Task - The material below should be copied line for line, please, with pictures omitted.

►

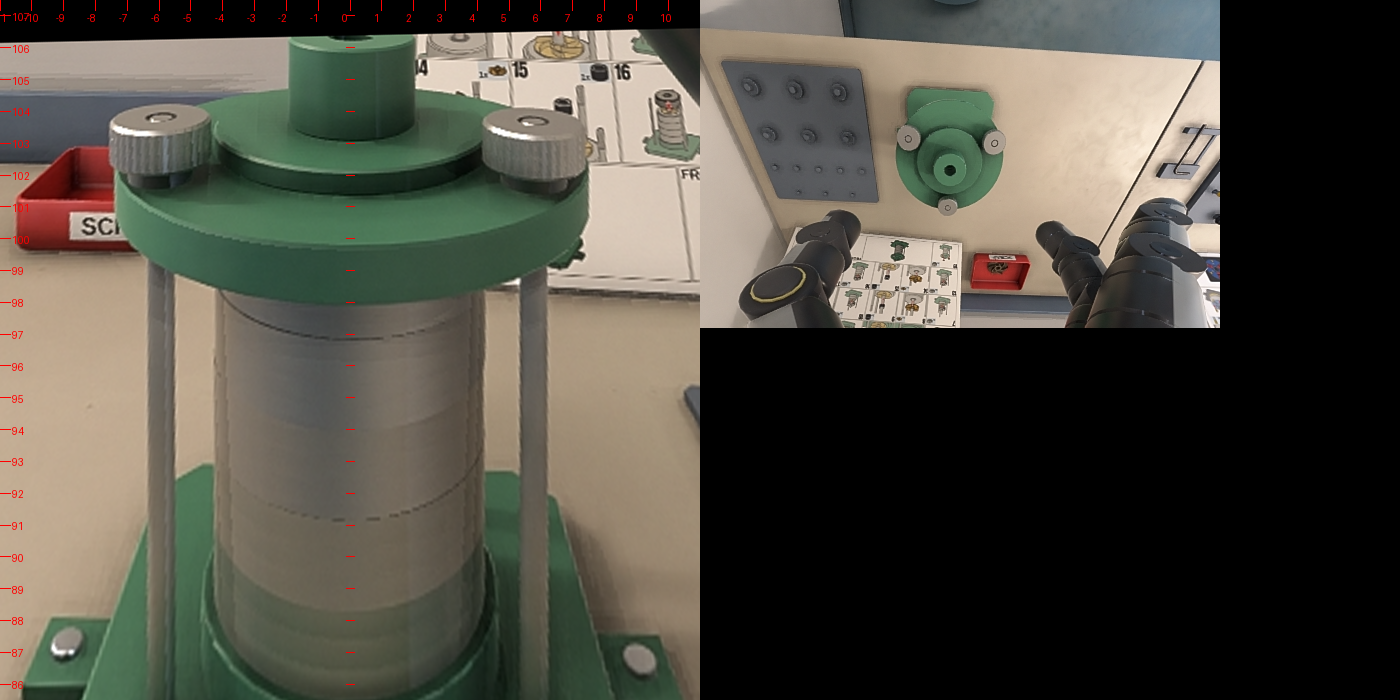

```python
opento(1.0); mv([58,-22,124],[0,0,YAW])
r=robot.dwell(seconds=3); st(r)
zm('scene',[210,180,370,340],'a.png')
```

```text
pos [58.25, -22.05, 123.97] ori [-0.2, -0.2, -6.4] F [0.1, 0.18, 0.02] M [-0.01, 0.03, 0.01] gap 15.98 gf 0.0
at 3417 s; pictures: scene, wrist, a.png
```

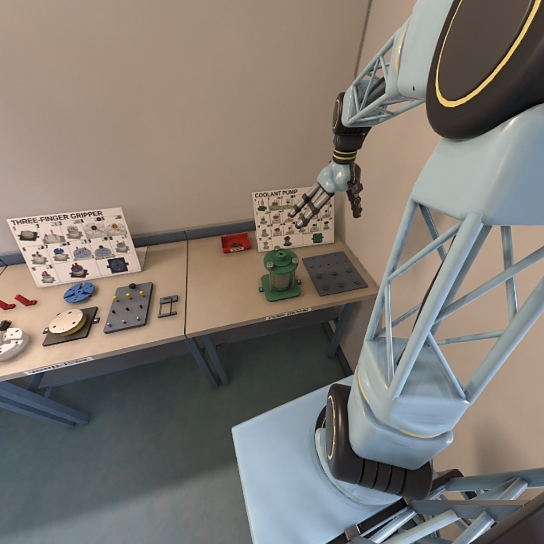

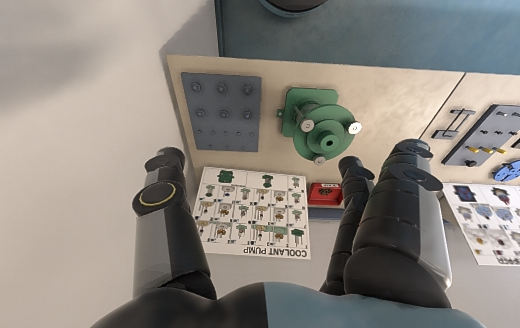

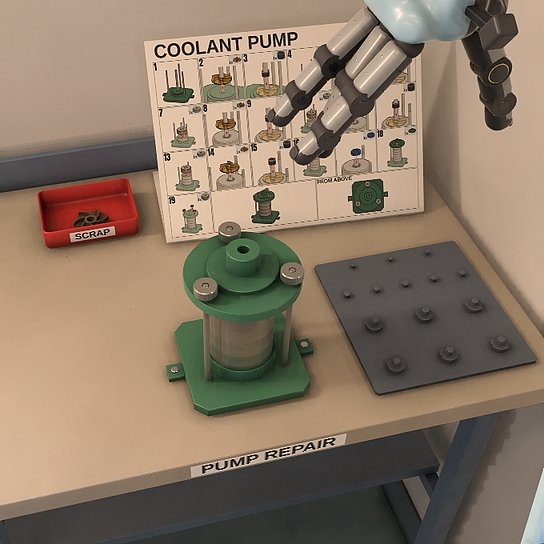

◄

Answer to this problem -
```python
opento(1.0); mv([58,-22,124],[0,0,YAW])
r=robot.dwell(seconds=3); st(r)
zm('scene',[210,180,370,340],'a.png')
```

```text
pos [58.25, -22.05, 123.97] ori [-0.2, -0.2, -6.4] F [0.1, 0.18, 0.02] M [-0.01, 0.03, 0.01] gap 15.98 gf 0.0
at 3417 s; pictures: scene, wrist, a.png
```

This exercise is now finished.